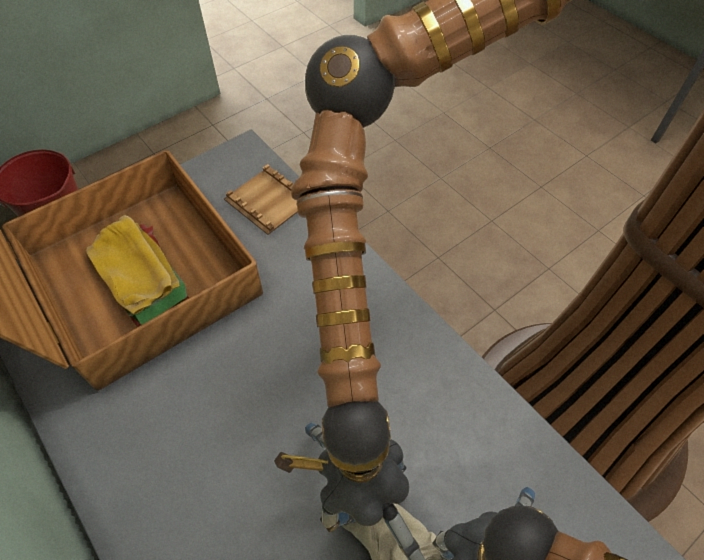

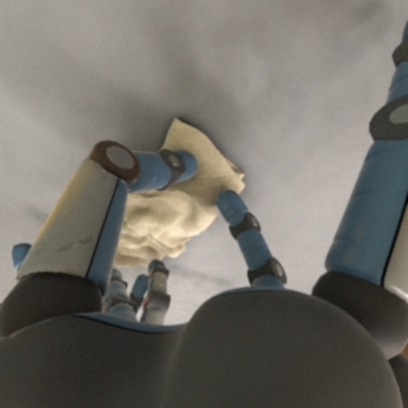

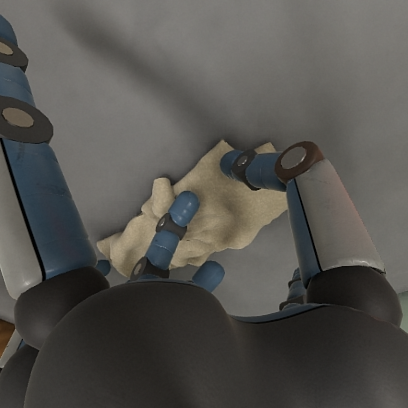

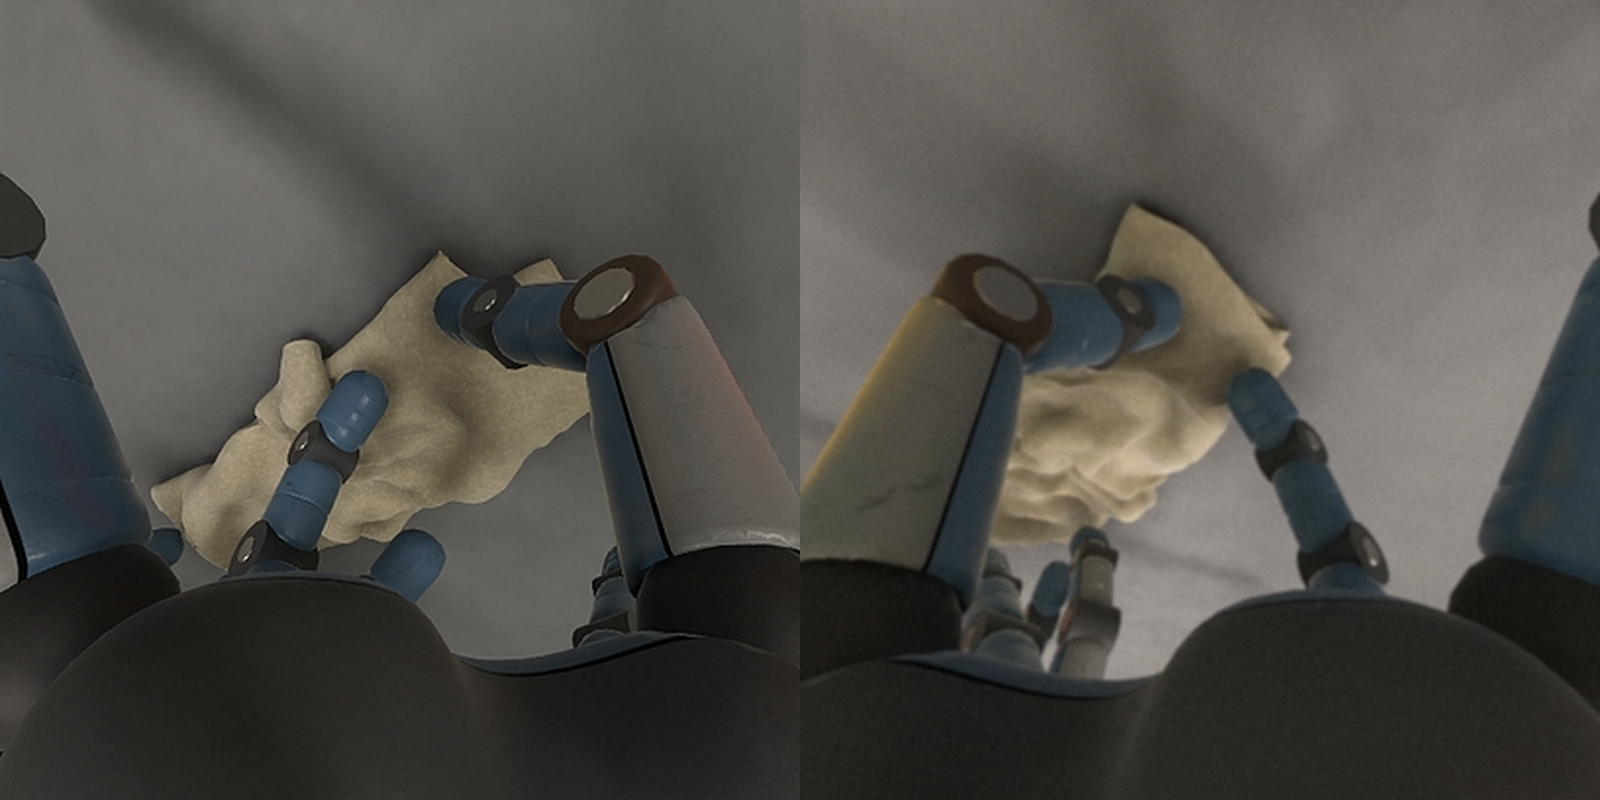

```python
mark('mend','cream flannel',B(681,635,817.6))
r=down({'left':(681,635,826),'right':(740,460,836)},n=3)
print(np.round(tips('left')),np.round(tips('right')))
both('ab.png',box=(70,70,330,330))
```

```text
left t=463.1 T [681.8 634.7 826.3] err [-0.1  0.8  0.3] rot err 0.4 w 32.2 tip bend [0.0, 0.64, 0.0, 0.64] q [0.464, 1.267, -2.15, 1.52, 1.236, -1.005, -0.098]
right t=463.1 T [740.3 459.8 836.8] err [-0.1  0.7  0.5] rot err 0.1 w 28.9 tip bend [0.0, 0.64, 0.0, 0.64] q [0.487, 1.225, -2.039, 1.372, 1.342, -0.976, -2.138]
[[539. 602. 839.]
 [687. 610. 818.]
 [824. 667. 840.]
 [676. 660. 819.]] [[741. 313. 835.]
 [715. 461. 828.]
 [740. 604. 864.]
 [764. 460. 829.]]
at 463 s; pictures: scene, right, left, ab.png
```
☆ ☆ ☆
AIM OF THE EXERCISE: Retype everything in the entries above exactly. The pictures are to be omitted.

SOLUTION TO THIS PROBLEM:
```python
mark('mend','cream flannel',B(681,635,817.6))
r=down({'left':(681,635,826),'right':(740,460,836)},n=3)
print(np.round(tips('left')),np.round(tips('right')))
both('ab.png',box=(70,70,330,330))
```

```text
left t=463.1 T [681.8 634.7 826.3] err [-0.1  0.8  0.3] rot err 0.4 w 32.2 tip bend [0.0, 0.64, 0.0, 0.64] q [0.464, 1.267, -2.15, 1.52, 1.236, -1.005, -0.098]
right t=463.1 T [740.3 459.8 836.8] err [-0.1  0.7  0.5] rot err 0.1 w 28.9 tip bend [0.0, 0.64, 0.0, 0.64] q [0.487, 1.225, -2.039, 1.372, 1.342, -0.976, -2.138]
[[539. 602. 839.]
 [687. 610. 818.]
 [824. 667. 840.]
 [676. 660. 819.]] [[741. 313. 835.]
 [715. 461. 828.]
 [740. 604. 864.]
 [764. 460. 829.]]
at 463 s; pictures: scene, right, left, ab.png
```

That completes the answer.